Supplementary Material

Supplementary date 1

Supplementary Fig. S1. Acquired resistance does not alter seeding efficiency or doubling time. Panel A: The seeding efficiency and (panel B) doubling time of LLC and LLC-RR. Panel C: The seeding efficiency and (panel D) doubling time of A549 and A549-RR. Panel E: Cell cycle distribution of LLC and LLC-RR with or without 2 Gy. Panel F: Cell cycle distribution of A549 and A549-RR with or without 2 Gy. All determinations are based on passage-matched counterparts. ns = not significant.

Supplementary Fig. S2. Acquired radiation resistance induces EMT markers on A549, whereas the EMT markers on LLC do not statistically change. Panel A: E-cadherin, panel B: vimentin, and panel C: double positive cells (DP) profiles of LLC and A549 as determined by flow cytometry. Panel D: E-cadherin, panel E: vimentin, and panel F: double positive cells (DP) profiles of A549 and A549-RR with and without radiation. A549-RR have intrinsic higher expression levels of E-cadherin, vimentin and DP as compared to A549, and 2 Gy radiation increased expression levels of E-cadherin, vimentin and DP on A549. Whereas radiation (2 Gy) increased expression levels of E-cadherin, vimentin and DP on A549, it does not further increase expression levels of then EMT markers on A549-RR (panels D–F). Panel G: Migration is suppressed in A549-RR, as compared to A549. Panel H: Migration after 2 Gy of radiation is similar in A549 and A549-RR. Panel I: Radiation (2 Gy) suppressed migration of A549, whereas (panel J) A549-RR migrate faster. Data presented as mean ± SEM, representative experiment shown from 3 experiments with triplicates. *P < 0.05; **P < 0.01; ***P < 0.001; two-tailed t-test. ns = not significant.

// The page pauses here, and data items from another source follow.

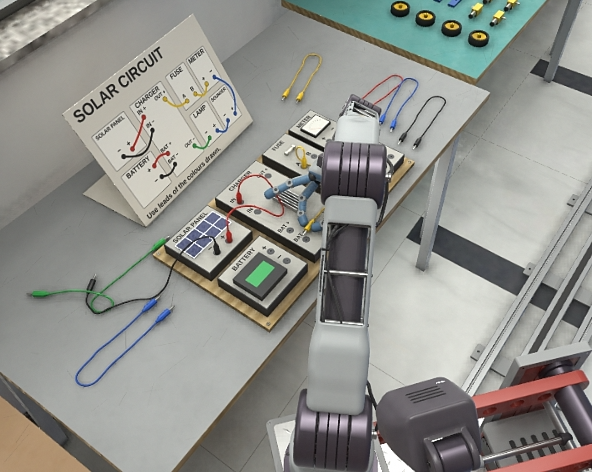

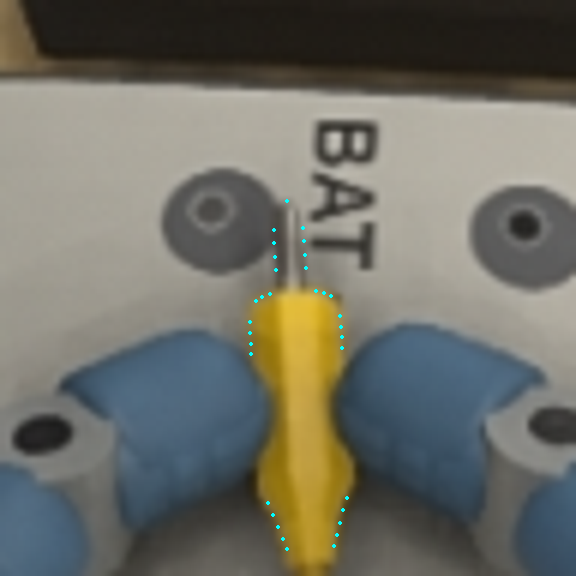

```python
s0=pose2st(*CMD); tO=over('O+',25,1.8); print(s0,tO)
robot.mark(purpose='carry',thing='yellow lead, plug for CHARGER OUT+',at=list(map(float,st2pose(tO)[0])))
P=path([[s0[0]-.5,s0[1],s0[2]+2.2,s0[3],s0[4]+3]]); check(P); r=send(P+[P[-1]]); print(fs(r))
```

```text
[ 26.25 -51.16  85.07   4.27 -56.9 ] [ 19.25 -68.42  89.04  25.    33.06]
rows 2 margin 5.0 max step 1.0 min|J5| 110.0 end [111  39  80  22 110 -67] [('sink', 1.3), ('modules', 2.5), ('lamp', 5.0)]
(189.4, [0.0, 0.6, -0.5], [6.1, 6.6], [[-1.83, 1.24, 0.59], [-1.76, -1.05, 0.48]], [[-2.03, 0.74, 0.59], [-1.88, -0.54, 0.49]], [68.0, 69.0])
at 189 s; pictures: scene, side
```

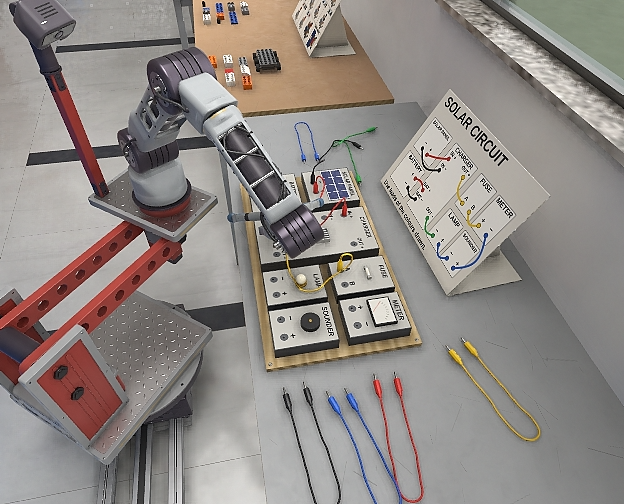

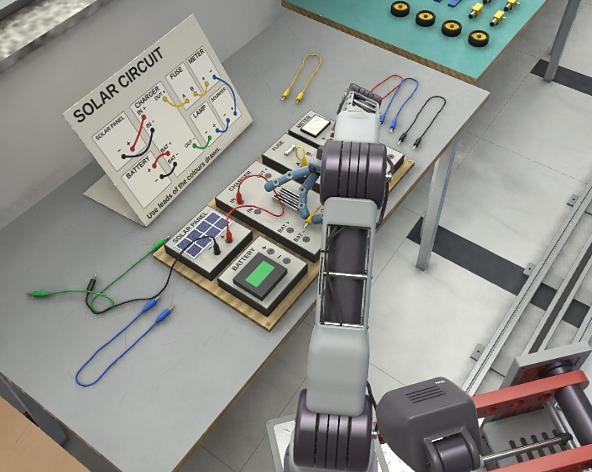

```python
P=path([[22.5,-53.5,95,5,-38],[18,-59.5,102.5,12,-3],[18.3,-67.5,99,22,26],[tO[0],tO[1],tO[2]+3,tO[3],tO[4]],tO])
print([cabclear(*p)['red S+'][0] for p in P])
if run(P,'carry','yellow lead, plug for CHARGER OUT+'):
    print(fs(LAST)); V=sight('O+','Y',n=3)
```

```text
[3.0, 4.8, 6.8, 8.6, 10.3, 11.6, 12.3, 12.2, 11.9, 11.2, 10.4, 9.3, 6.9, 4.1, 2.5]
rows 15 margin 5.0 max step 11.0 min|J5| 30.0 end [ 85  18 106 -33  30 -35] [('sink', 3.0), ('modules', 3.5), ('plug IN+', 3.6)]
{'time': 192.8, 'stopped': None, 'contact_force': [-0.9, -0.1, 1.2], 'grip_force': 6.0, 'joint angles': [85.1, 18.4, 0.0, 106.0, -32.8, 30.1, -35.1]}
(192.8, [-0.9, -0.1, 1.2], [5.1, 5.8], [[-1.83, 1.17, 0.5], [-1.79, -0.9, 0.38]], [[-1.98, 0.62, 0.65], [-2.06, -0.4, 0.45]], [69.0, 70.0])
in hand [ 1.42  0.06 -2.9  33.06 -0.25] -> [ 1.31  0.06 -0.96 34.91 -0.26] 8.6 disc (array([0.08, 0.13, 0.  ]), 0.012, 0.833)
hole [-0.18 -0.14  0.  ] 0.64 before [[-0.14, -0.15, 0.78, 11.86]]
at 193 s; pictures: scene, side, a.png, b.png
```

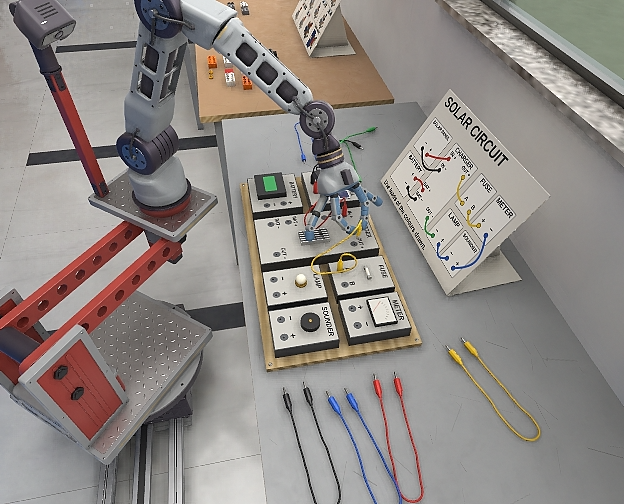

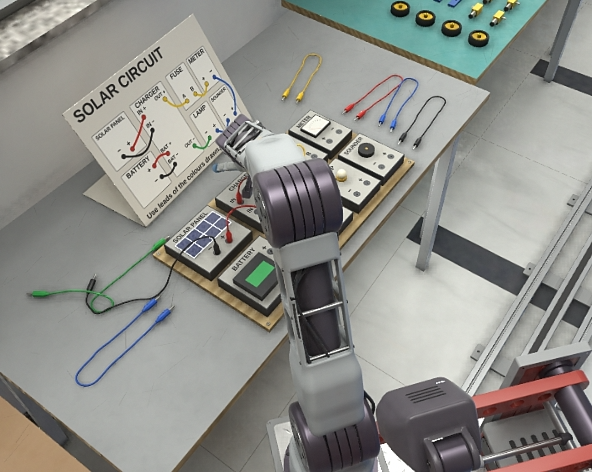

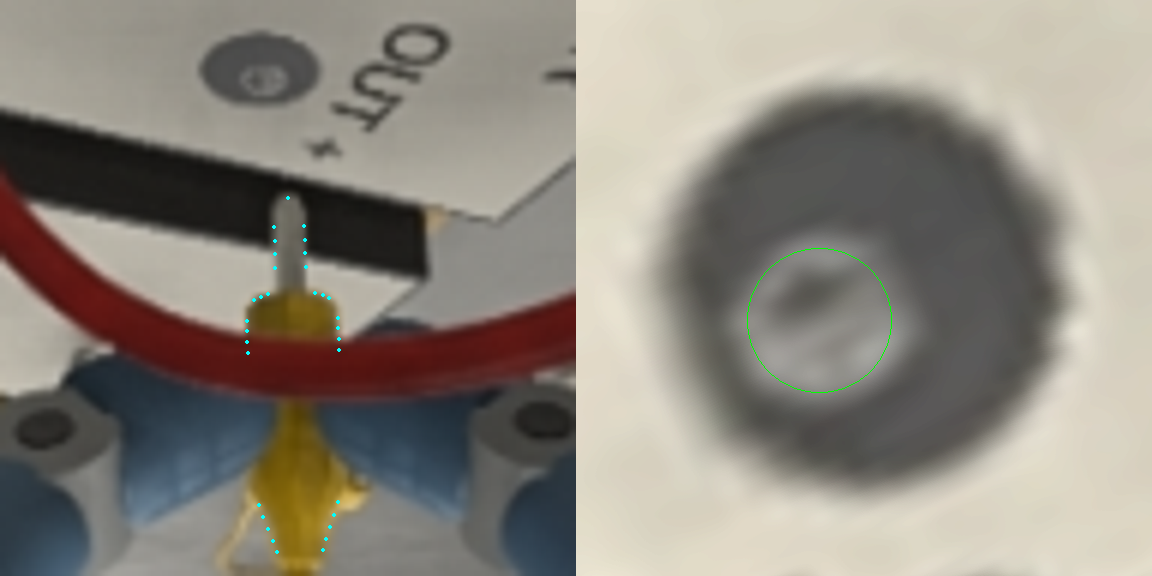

Supplementary Fig. S3. Influence of acquired radiation resistance on EMT markers on LLC. Panel A: E-cadherin, (panel B) vimentin, and (panel C) double positive cells (DP) profiles of LLC and LLC-RR. Expression levels of E-cadherin, vimentin and DP are not statistically different between LLC and LLC-RR. Radiation (2 Gy) increases E-cadherin on LLC and LLC-RR, and vimentin is differentially more expressed on LLC-RR than LLC after irradiation. DP population is not affected. Data presented as mean ± SEM, representative experiment shown from 3 experiments with triplicates. *P < 0.05; **P < 0.01 two-tailed t-test. ns = not significant.

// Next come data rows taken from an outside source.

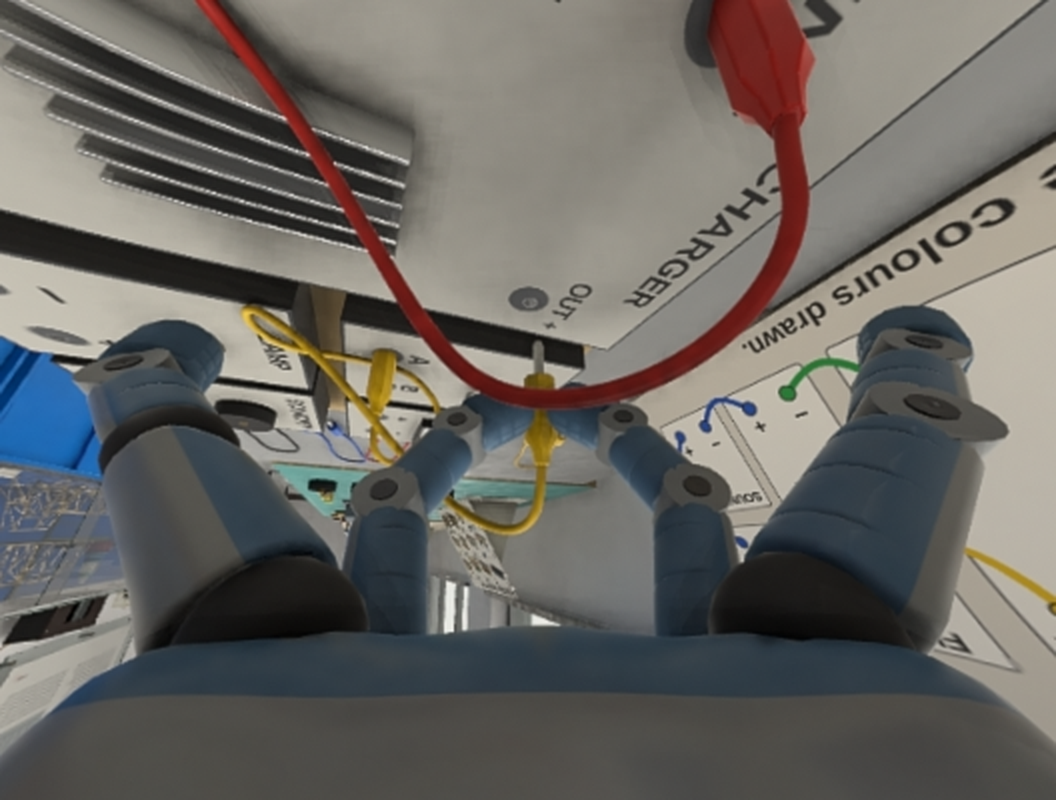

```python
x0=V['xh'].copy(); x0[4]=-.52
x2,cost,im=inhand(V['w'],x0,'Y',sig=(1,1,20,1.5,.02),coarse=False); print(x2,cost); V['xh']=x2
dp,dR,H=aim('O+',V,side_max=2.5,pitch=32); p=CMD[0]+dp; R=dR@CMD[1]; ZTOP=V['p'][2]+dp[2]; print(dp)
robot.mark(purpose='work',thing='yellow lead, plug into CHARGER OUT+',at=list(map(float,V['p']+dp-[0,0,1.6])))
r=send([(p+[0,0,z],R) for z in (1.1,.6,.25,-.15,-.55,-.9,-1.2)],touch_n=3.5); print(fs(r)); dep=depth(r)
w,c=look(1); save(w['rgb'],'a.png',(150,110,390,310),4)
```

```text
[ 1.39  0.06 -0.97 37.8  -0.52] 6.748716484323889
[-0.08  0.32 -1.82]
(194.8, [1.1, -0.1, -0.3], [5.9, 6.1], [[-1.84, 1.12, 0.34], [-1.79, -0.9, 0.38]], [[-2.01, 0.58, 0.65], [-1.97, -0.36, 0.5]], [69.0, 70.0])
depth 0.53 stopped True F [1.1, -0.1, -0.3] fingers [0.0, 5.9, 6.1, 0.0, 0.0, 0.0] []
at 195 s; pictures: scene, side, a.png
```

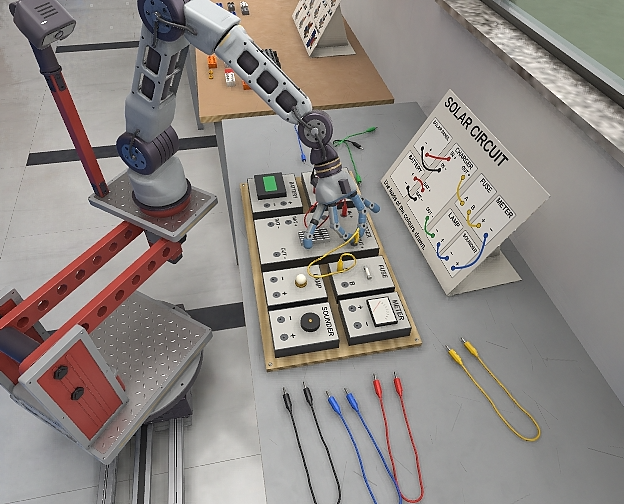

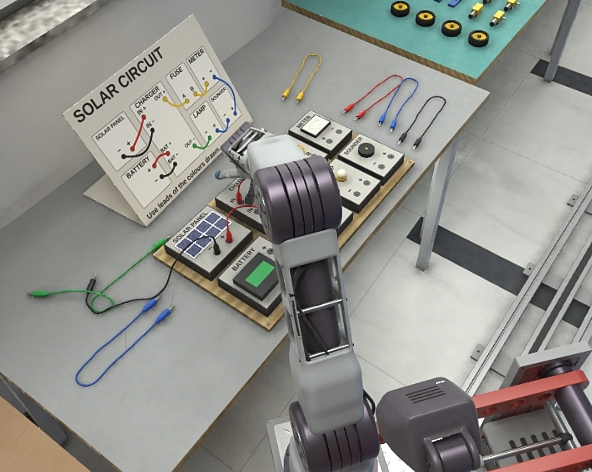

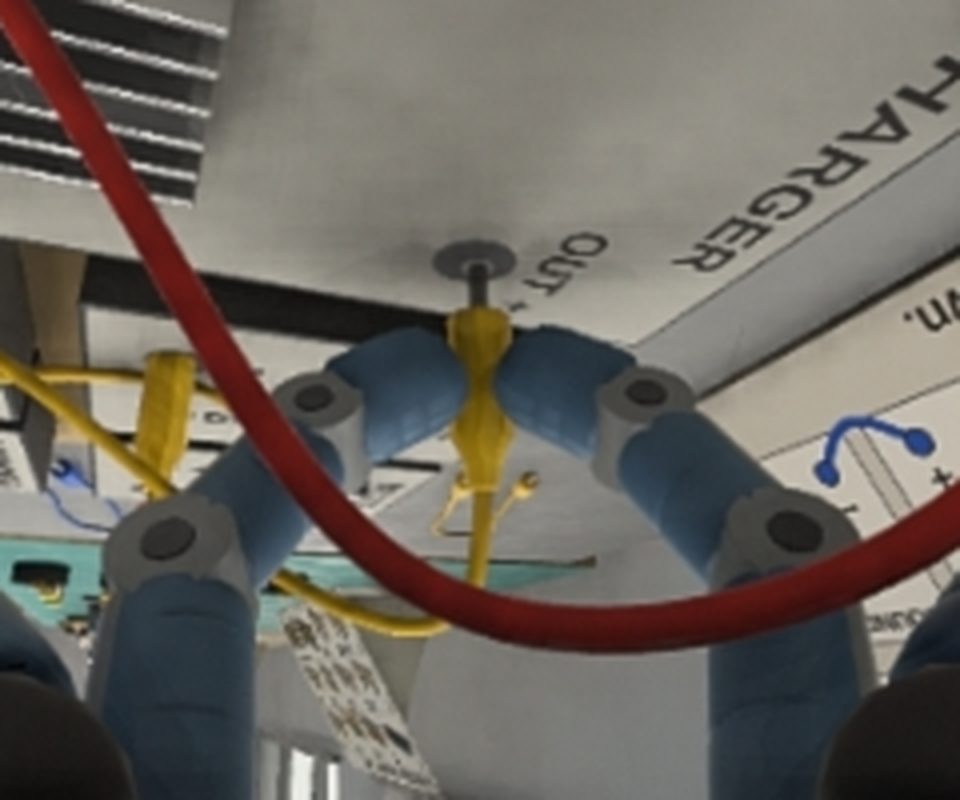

Supplementary Fig. S4. A549-RR tumors are resistant to radiation. Panel A: A549 and A549-RR have similar tumor growth kinetics and (panel B) tumor mass after excision. Panel C: A549 tumor growth is inhibited by 4 × 2 Gy irradiation. Panel D: The tumor mass of A549 is significantly less after irradiation, whereas (panel E) A549-RR tumor growth and their (panel F) mass is not affected by 4 × 2 Gy irradiation. Panel G: A549 and A549-RR body weights are not affected during the study, and (panel H) at the end of the study shown as individual mice. Arrows indicate time of 2 Gy irradiation on days 24, 27, 30 and 33. *P < 0.05; two-tailed t-test. ns = not significant.

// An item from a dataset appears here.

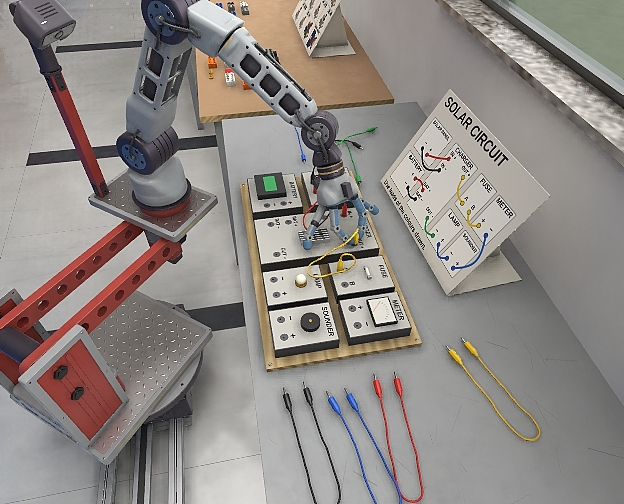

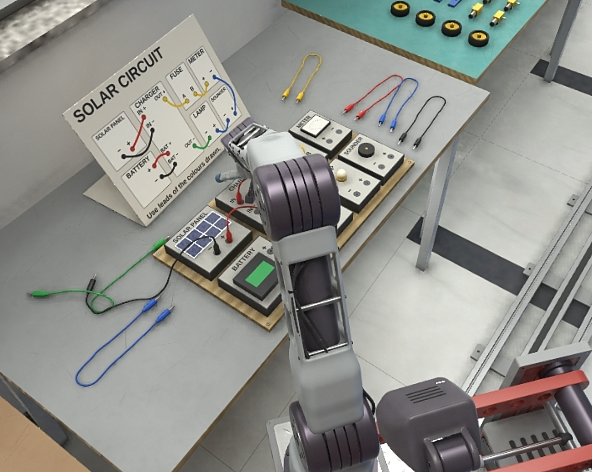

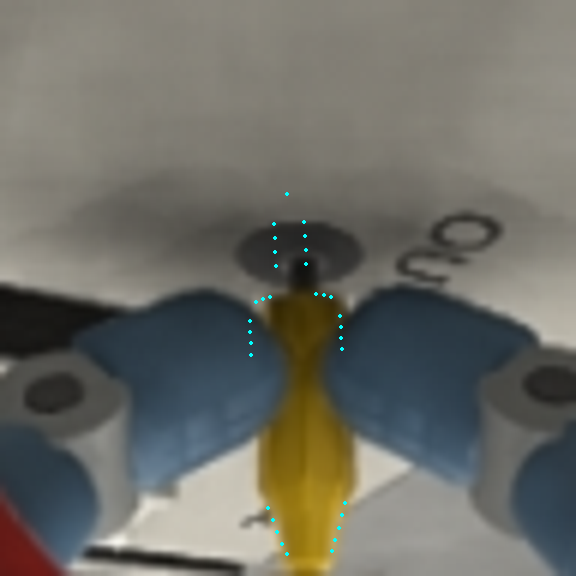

Supplementary Fig. S5. Induced-cisplatin cross-resistance is thiol dependent. Panel A: Radiation-induced free thiols in A549, and (panel B) A549-RR. Panel C: BSO reduced free thiols in A549-RR. Panel D: Acquired cross-resistance against cisplatin was overcome by BSO in A549-RR. Panel E: BSO does not have an effect on the cell viability of LLC, LLC-RR, A549, A549-RR. Data presented as mean ± SEM, representative experiment shown from 3 experiments with triplicates. BSO = Buthionine sulfoximine [5 mM]. *P < 0.05; two-tailed t-test. ns = not significant.